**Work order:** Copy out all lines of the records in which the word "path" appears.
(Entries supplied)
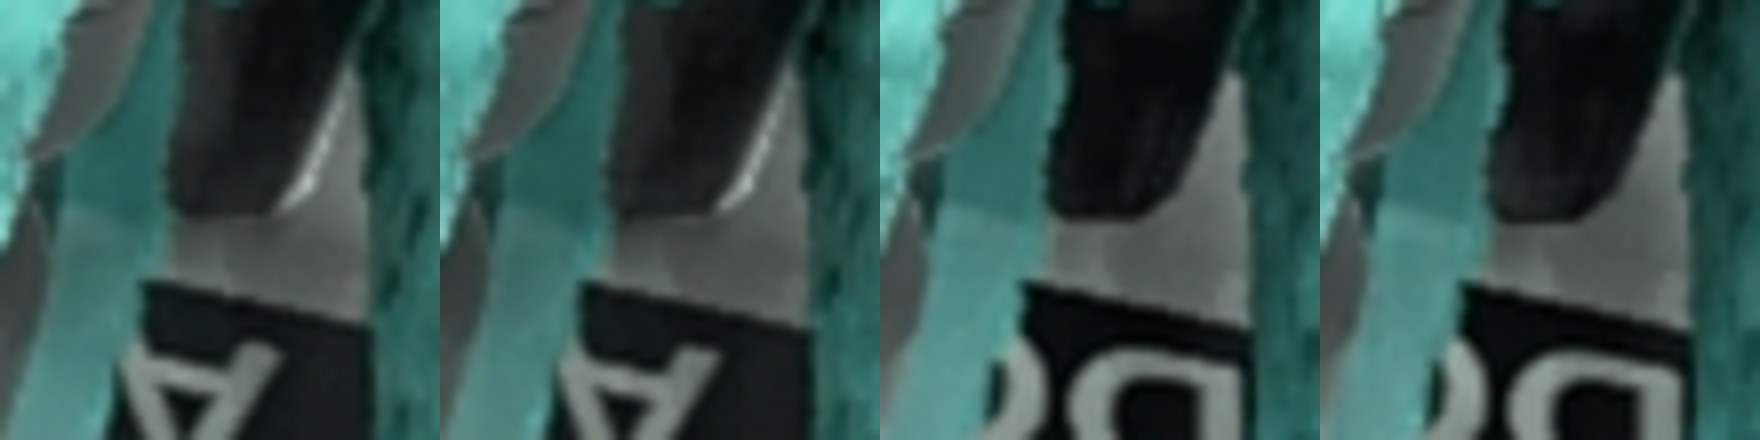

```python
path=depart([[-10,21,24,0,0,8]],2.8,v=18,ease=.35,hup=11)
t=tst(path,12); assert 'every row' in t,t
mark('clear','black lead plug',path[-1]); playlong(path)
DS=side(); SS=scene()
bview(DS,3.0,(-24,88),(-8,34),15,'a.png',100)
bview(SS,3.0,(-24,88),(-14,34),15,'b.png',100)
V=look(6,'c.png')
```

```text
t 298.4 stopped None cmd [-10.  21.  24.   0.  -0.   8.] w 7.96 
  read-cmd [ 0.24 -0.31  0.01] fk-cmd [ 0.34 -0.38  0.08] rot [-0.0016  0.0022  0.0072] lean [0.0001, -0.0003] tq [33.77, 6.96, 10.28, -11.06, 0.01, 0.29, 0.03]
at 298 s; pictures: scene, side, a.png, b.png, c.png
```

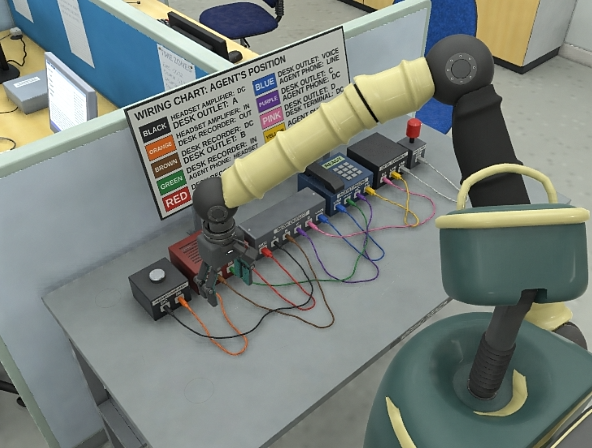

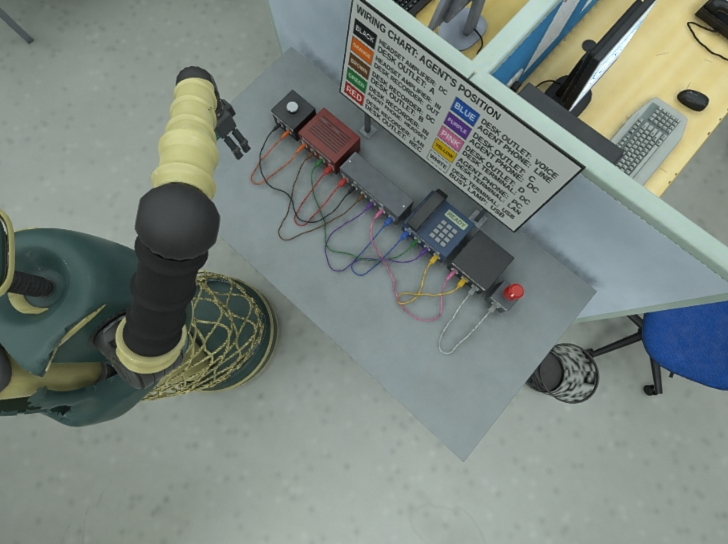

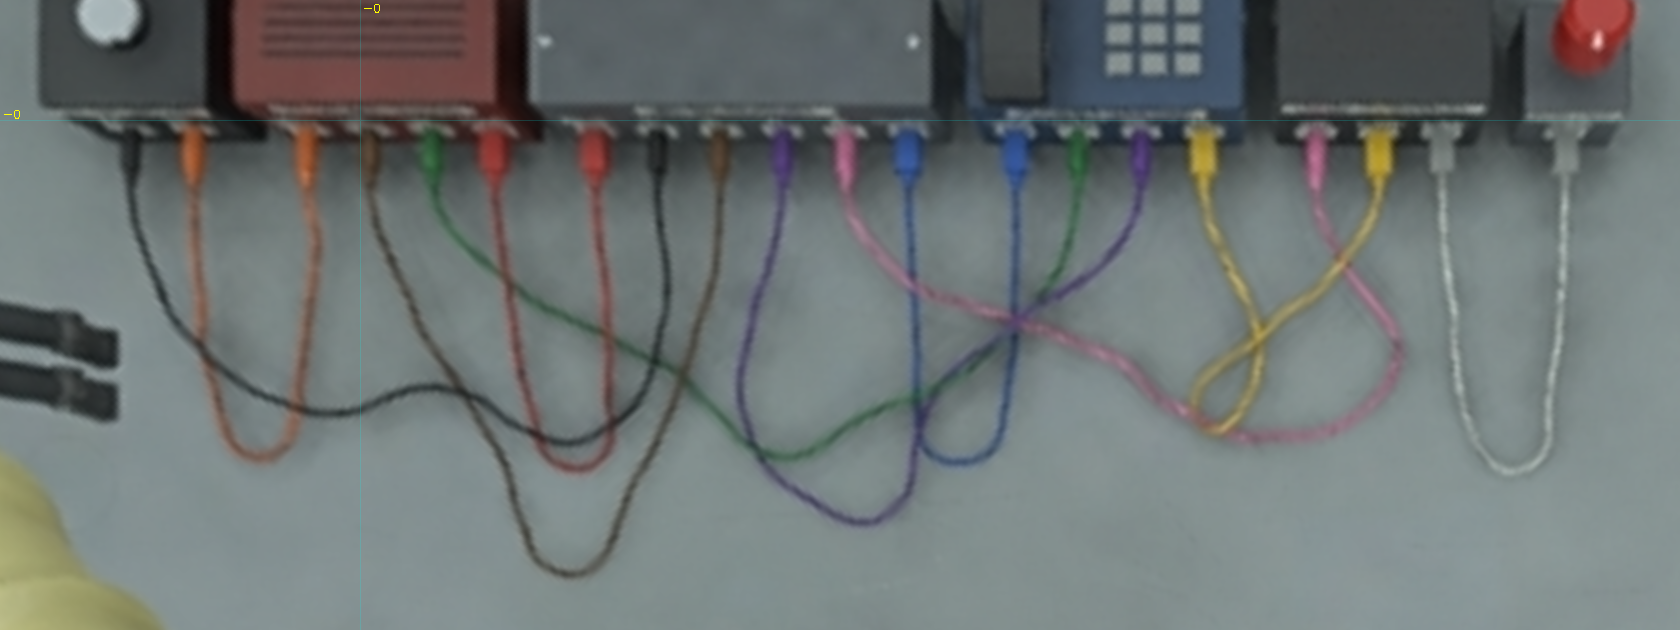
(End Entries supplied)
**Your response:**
path=depart([[-10,21,24,0,0,8]],2.8,v=18,ease=.35,hup=11)
t=tst(path,12); assert 'every row' in t,t
mark('clear','black lead plug',path[-1]); playlong(path)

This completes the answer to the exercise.